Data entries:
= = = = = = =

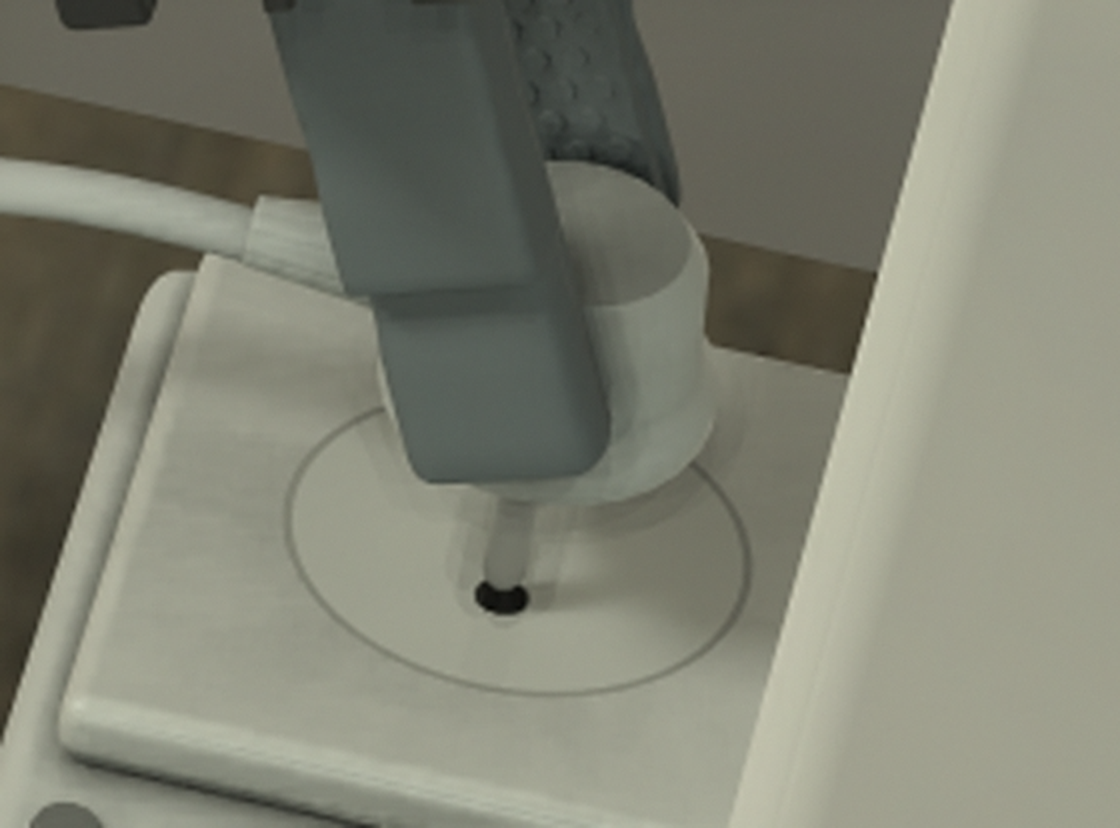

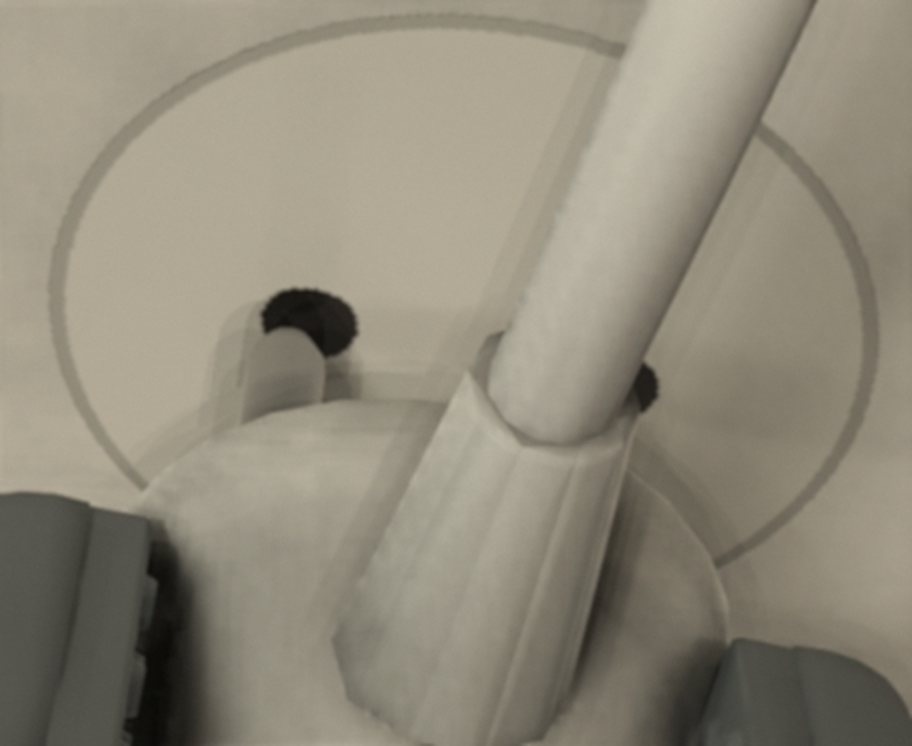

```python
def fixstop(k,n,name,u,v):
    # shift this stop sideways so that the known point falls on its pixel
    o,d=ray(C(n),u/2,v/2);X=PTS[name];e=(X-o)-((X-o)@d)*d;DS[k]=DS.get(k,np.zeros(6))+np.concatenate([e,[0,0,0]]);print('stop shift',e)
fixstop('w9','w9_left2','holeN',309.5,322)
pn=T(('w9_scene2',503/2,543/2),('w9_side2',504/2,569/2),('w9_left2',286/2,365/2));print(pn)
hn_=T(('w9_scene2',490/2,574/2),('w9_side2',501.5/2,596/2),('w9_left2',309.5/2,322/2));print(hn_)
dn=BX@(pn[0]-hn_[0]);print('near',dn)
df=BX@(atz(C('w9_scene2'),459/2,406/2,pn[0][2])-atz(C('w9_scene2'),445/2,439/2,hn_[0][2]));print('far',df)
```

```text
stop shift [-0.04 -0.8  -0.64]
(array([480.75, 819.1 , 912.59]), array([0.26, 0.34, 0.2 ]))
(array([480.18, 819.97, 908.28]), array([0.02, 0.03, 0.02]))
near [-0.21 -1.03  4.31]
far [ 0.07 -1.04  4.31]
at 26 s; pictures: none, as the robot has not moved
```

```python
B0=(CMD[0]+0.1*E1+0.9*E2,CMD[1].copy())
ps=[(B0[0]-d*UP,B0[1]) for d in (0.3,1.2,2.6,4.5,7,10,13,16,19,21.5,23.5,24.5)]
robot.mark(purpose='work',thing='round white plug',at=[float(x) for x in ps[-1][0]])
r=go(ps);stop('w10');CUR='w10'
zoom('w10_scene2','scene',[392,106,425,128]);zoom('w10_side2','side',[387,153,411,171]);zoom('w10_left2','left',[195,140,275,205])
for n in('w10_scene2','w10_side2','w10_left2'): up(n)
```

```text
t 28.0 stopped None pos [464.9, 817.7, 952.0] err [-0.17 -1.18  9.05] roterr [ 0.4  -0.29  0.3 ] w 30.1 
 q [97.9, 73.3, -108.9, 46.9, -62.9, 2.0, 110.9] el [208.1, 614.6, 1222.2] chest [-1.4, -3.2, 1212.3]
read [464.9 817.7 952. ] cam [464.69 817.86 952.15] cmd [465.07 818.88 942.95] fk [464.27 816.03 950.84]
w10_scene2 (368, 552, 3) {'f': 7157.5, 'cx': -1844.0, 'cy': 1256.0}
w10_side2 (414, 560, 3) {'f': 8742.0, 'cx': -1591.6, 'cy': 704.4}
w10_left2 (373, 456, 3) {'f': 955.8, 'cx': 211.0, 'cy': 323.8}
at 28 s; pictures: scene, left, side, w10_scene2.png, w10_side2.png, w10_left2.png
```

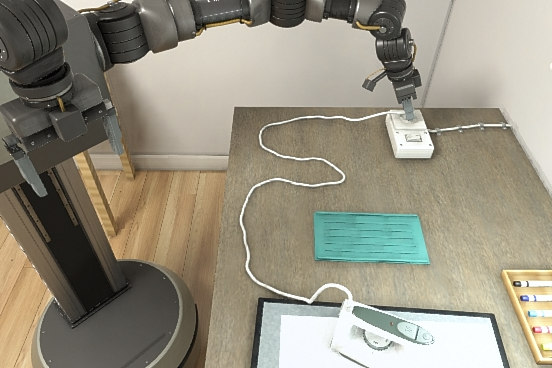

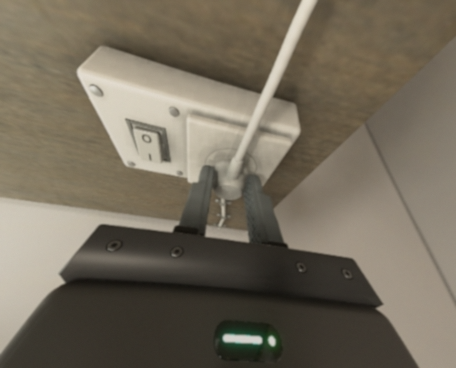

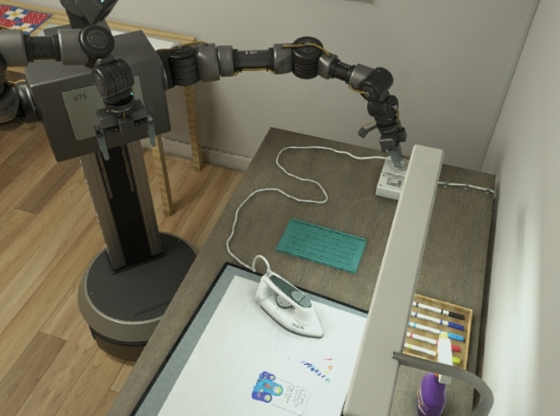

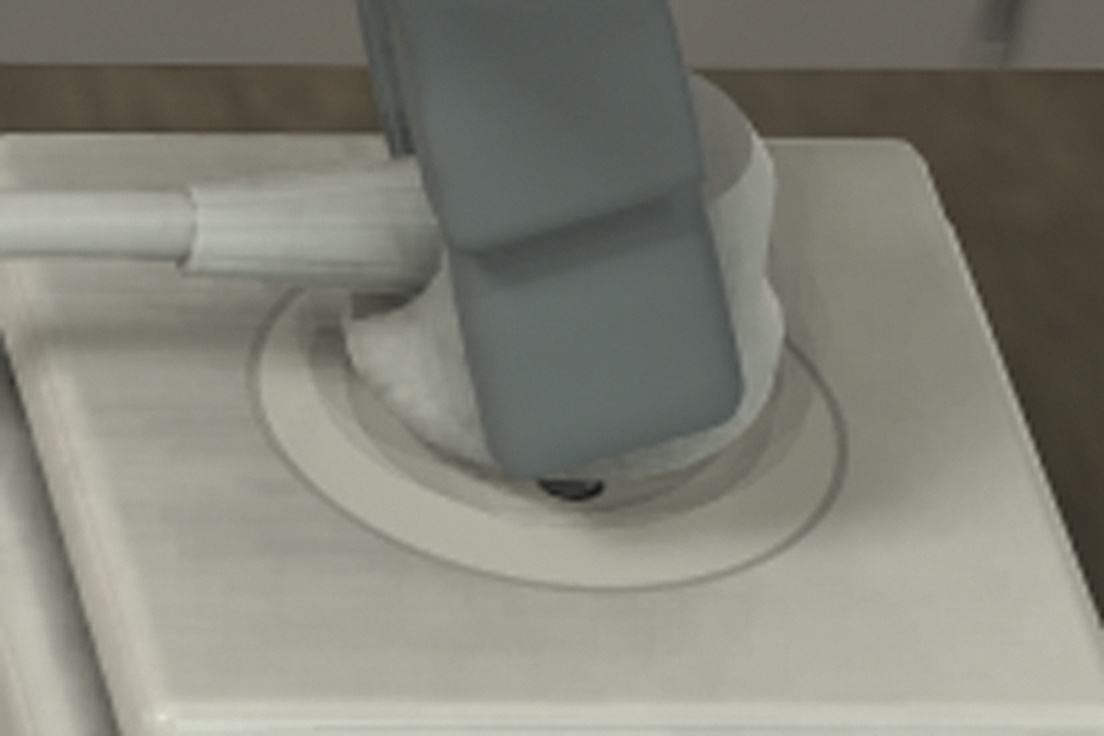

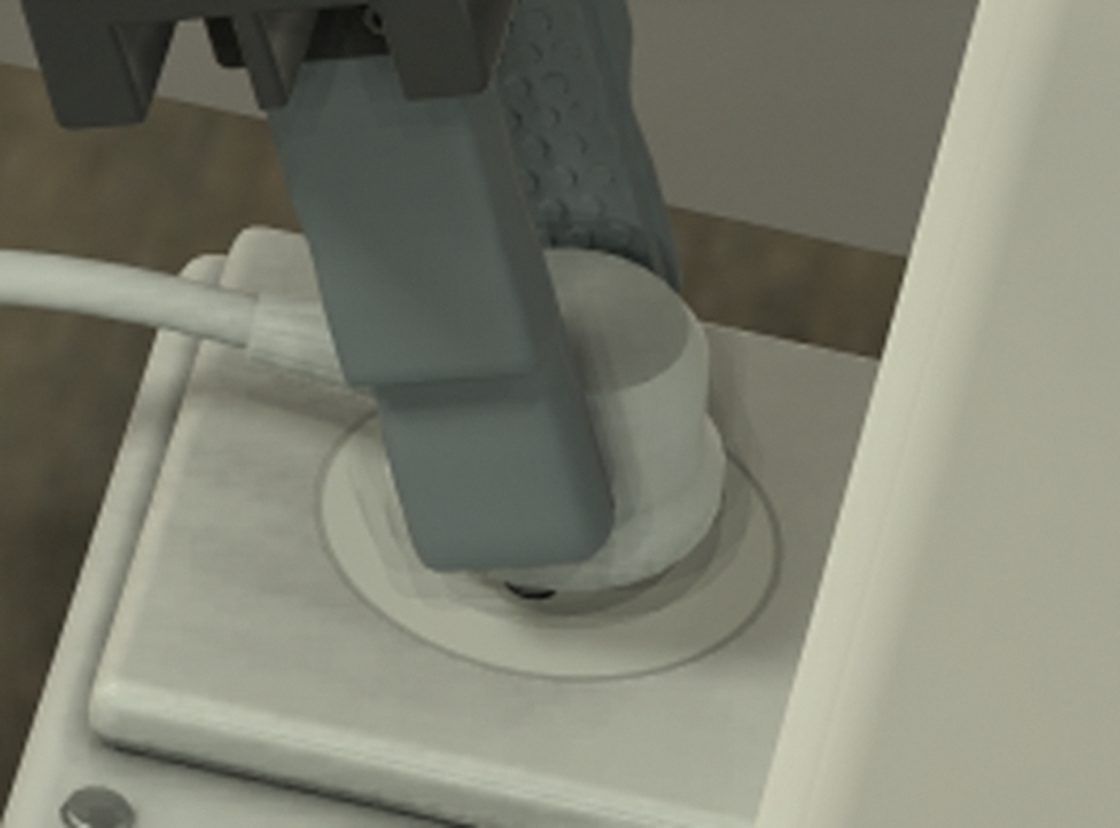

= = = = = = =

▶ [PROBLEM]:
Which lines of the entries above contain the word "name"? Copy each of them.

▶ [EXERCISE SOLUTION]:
def fixstop(k,n,name,u,v):
    o,d=ray(C(n),u/2,v/2);X=PTS[name];e=(X-o)-((X-o)@d)*d;DS[k]=DS.get(k,np.zeros(6))+np.concatenate([e,[0,0,0]]);print('stop shift',e)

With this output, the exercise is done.